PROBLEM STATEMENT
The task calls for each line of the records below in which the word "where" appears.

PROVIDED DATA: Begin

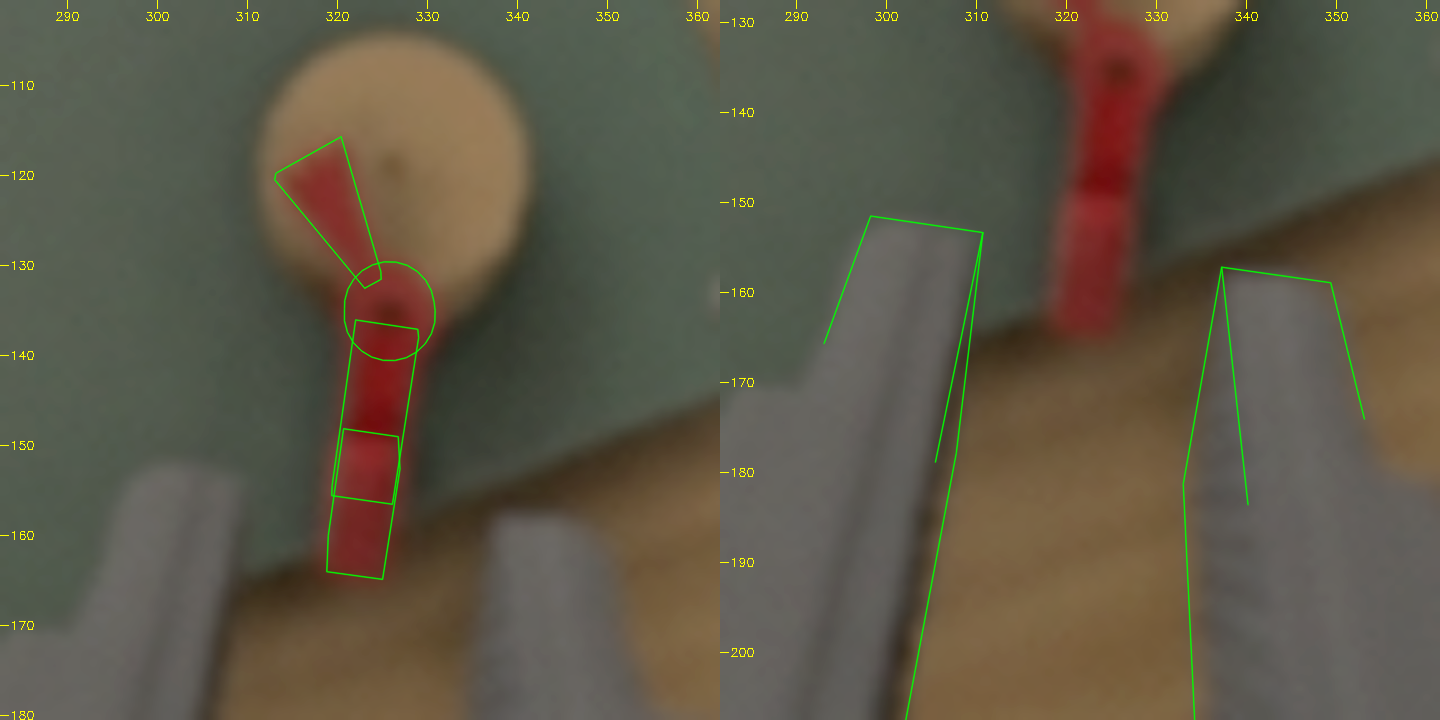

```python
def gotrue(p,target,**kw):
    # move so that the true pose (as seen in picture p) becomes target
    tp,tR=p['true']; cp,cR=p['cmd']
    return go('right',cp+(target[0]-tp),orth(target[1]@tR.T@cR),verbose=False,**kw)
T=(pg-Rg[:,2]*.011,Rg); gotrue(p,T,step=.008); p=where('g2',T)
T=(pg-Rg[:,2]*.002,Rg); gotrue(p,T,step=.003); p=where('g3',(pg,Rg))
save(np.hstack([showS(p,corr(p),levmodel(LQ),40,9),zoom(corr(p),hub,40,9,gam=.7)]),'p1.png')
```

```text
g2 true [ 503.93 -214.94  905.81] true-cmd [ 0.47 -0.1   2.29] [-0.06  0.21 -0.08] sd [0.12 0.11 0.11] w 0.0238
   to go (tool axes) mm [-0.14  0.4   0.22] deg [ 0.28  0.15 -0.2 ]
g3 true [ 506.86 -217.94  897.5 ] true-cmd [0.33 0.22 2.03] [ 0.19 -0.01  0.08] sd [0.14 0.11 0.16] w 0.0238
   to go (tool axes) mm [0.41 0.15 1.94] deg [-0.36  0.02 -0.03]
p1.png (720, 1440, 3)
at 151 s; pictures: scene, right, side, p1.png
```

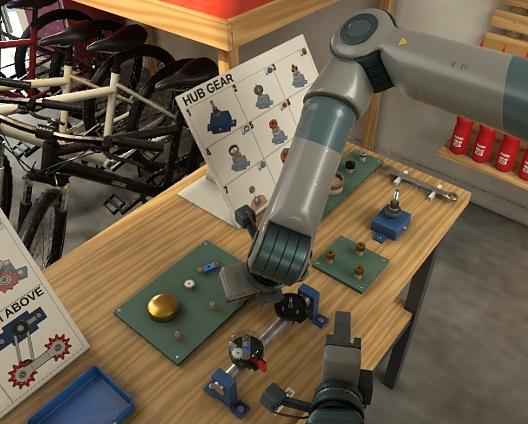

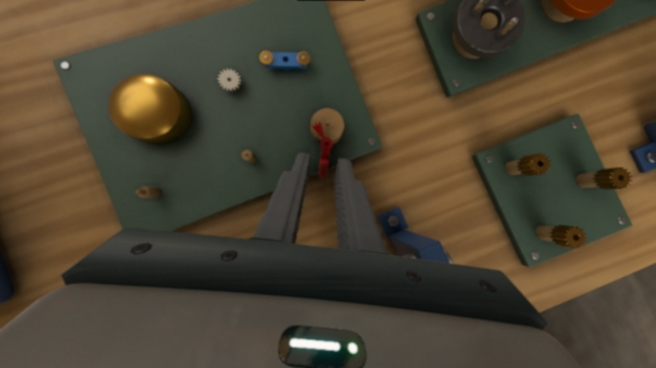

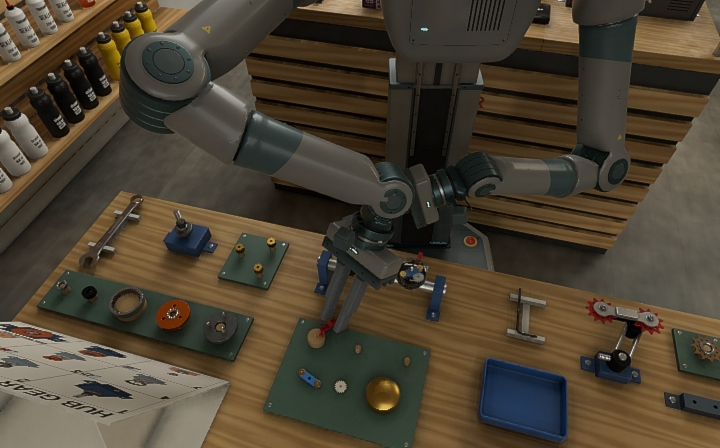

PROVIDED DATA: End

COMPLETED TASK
T=(pg-Rg[:,2]*.011,Rg); gotrue(p,T,step=.008); p=where('g2',T)
T=(pg-Rg[:,2]*.002,Rg); gotrue(p,T,step=.003); p=where('g3',(pg,Rg))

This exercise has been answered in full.